While resting in England and Dansville, New York, during the years 1872 to 1881, Barton worked towards American affiliation with the International Red Cross. Finally, on March 1, 1882, President Chester A. Arthur signed the Geneva Treaty; the year before, Barton had organized the American Association of the Red Cross. President James A. Garfield appointed her its first president. Barton also served as the American governmental delegate to the international Red Cross conferences in Geneva, Switzerland (1884); Carlsruhe, Germany (1887); Rome, Italy (1890); Vienna, Austria (1897); and St. Petersburg, Russia (1902). At the 1884 conference in Geneva, Barton secured the adoption of an "American amendment" which authorized the Red Cross to help not only in times of war, but in times of natural disaster and calamity during peace.

Nine years after the United States signed the Geneva Treaty, Barton began urging Congress to both incorporate the Red Cross as an official national body, with political and economic support, and pass a bill, which would protect the organization's insignia from fraudulent uses by others. Unfortunately, both bills died in committee. Barton then met with her advisors, and at the first board meeting in almost ten years, reached decisions regarding the executive committee, the local societies, and membership, and drafted a new constitution. At this time, the name was changed from the American Association of the Red Cross to the American National Red Cross.

During her presidency, Barton also personally led the organization's assistance in the aftermath of numerous disasters, including the Johnstown, Pennsylvania, flood (1889) and the Armenian massacre (1893), and provided aid and supplies to Cuban rebels before and during Spanish-American War (1894-1899). Her mission was not only to grant immediate relief but also to supply materials for rebuilding houses and lives.
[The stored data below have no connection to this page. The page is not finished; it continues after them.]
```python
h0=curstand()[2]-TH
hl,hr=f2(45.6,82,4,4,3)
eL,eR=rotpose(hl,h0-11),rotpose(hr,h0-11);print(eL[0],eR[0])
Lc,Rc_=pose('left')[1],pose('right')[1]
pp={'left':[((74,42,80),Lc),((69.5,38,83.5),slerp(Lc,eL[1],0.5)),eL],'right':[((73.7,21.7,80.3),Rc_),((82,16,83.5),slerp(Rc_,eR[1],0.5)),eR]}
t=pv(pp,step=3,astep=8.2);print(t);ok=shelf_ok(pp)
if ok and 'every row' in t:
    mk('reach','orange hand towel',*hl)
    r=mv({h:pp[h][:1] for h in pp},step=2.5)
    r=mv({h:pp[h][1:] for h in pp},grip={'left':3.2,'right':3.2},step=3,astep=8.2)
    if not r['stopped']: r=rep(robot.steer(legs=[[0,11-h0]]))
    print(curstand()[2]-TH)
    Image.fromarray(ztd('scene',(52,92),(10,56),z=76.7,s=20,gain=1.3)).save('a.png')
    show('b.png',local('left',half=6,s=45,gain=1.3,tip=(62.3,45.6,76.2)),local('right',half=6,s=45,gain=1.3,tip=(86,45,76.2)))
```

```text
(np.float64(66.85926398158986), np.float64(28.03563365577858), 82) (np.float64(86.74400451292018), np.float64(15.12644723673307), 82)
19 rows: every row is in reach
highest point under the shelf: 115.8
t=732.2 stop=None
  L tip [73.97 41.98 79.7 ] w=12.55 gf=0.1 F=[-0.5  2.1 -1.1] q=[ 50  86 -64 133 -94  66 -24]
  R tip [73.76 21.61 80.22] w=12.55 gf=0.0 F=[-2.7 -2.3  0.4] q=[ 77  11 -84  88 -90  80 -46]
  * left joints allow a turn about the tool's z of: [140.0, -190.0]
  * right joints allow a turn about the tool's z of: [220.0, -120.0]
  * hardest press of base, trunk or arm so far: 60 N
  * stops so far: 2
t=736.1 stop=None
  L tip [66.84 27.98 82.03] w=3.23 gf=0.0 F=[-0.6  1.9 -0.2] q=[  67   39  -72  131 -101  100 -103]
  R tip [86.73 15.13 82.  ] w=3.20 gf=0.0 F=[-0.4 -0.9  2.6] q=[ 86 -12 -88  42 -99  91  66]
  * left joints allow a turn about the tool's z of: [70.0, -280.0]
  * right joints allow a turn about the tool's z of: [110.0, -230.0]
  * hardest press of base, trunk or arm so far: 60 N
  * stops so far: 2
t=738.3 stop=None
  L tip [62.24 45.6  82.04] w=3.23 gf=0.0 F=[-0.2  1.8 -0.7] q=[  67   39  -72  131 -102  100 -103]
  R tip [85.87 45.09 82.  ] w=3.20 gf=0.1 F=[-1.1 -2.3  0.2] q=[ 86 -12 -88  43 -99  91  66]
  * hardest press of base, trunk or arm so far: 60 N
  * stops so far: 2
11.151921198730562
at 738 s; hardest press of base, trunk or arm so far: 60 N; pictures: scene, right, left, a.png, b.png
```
In 1897, Clara Barton set up the Red Cross Headquarters in Glen Echo, Maryland. Three years later, in 1900, President William McKinley finally signed a bill, which both incorporated the American National Red Cross under a federal charter and, to some degree, protected the insignia. By this time, disagreements over Barton's inability to delegate authority and her insistence upon total control of the organization's finances led to a revolt of the board of directors in 1902, started by Mabel Thorp Boardman. Then, in 1903, after a U.S. Senate investigation, which revealed poor business practices, President Theodore Roosevelt withdrew federal patronage from the American National Red Cross. The following year, Barton resigned, and Mabel Thorp Boardman became the new president. Barton then served as president of the National First Aid Association, which endeavored to teach first aid to people nationwide, from 1905 to 1912.

Clara Barton died on April 12, 1912 of chronic pneumonia, at her home in Glen Echo, Maryland. Joint funeral services were held in Glen Echo and in Oxford, Massachusetts, where she is buried.